Malnutrition affects half of all children
in India, and there is little sign that they are being helped by the country's
market reforms, which have focused on creating private wealth rather than
expanding access to health care and education. Despite the country's growing
economy, 2.5 million Indian children die annually, accounting for one out
of every five child deaths worldwide; and facilities for primary education
have collapsed in large parts of the country (the official literacy rate
of 61 percent includes many who can barely write their names). In the countryside,
where 70 percent of India's population lives, the government has reported
that about 100,000 farmers committed suicide between 1993 and 2003.
Feeding on the resentment of those left behind
by the urban-oriented economic growth, communist insurgencies (unrelated
to India's parliamentary communist parties) have erupted in some of the
most populous and poorest parts of north and central India. The Indian
government no longer effectively controls many of the districts where communists
battle landlords and police, imposing a harsh form of justice on a largely
hapless rural population.
The potential for conflict — among castes
as well as classes — also grows in urban areas, where India's cruel social
and economic disparities are as evident as its new prosperity. The main
reason for this is that India's economic growth has been largely jobless.
Only 1.3 million out of a working population of 400 million are employed
in the information technology and business processing industries that make
up the so-called new economy.
No labor-intensive manufacturing boom of the
kind that powered the economic growth of almost every developed and developing
country in the world has yet occurred in India. Unlike China, India still
imports more than it exports. This means that as 70 million more people
enter the work force in the next five years, most of them without the skills
required for the new economy, unemployment and inequality could provoke
even more social instability than they have already.

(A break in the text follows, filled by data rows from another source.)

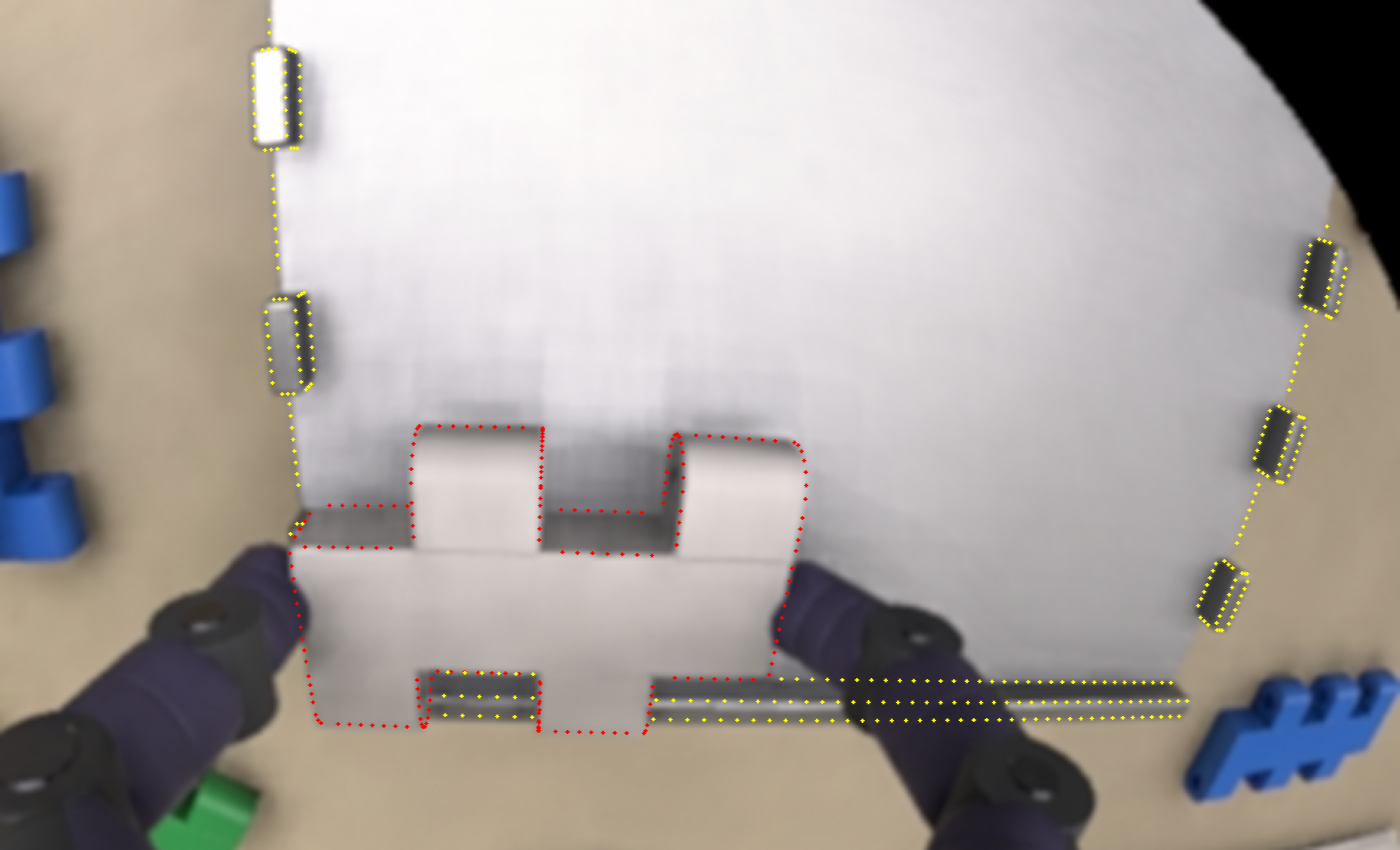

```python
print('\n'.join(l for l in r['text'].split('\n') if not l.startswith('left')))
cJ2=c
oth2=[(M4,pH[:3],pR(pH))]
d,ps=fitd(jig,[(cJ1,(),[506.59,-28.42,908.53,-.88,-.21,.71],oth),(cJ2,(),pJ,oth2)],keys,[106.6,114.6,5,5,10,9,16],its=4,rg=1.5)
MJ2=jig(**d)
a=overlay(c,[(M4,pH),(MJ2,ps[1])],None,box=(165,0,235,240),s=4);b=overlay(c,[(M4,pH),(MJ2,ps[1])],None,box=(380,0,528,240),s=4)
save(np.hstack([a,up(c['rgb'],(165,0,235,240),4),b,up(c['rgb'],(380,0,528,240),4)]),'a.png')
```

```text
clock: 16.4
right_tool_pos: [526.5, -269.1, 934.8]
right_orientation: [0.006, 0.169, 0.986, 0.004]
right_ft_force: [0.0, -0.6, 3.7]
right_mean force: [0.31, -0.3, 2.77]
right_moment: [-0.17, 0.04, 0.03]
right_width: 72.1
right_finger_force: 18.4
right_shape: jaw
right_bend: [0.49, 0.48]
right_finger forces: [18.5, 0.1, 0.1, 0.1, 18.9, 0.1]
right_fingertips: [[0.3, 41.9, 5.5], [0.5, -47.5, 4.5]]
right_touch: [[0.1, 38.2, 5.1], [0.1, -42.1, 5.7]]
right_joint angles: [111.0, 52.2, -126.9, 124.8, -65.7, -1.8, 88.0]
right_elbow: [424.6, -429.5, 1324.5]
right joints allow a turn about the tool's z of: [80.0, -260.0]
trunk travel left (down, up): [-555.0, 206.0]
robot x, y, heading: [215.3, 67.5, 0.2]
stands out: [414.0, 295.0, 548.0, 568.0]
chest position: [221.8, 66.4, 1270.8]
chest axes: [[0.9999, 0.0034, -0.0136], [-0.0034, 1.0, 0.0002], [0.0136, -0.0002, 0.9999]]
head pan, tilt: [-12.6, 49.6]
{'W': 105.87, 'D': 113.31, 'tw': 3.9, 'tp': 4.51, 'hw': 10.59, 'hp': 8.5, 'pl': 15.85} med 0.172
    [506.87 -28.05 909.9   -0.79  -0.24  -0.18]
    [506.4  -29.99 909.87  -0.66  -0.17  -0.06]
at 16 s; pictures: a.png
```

For decades now, India's underprivileged have
used elections to register their protests against joblessness, inequality
and corruption. In the 2004 general elections, they voted out a central
government that claimed that India was "shining," bewildering not only
most foreign journalists but also those in India who had predicted an easy
victory for the ruling coalition.
Among the politicians whom voters rejected
was Chandrababu Naidu, the technocratic chief minister of one of India's
poorest states, whose forward-sounding policies, like providing Internet
access to villages, prompted Time magazine to declare him "South
Asian of The Year" and a "beacon of hope."
But the anti-India insurgency in Kashmir,
which has claimed some 80,000 lives in the last decade and a half, and
the strength of violent communist militants across India, hint that regular
elections may not be enough to contain the frustration and rage of millions
of have-nots, or to shield them from the temptations of religious and ideological
extremism.
Many serious problems confront India. They
are unlikely to be solved as long as the wealthy, both inside and outside
the country, choose to believe their own complacent myths.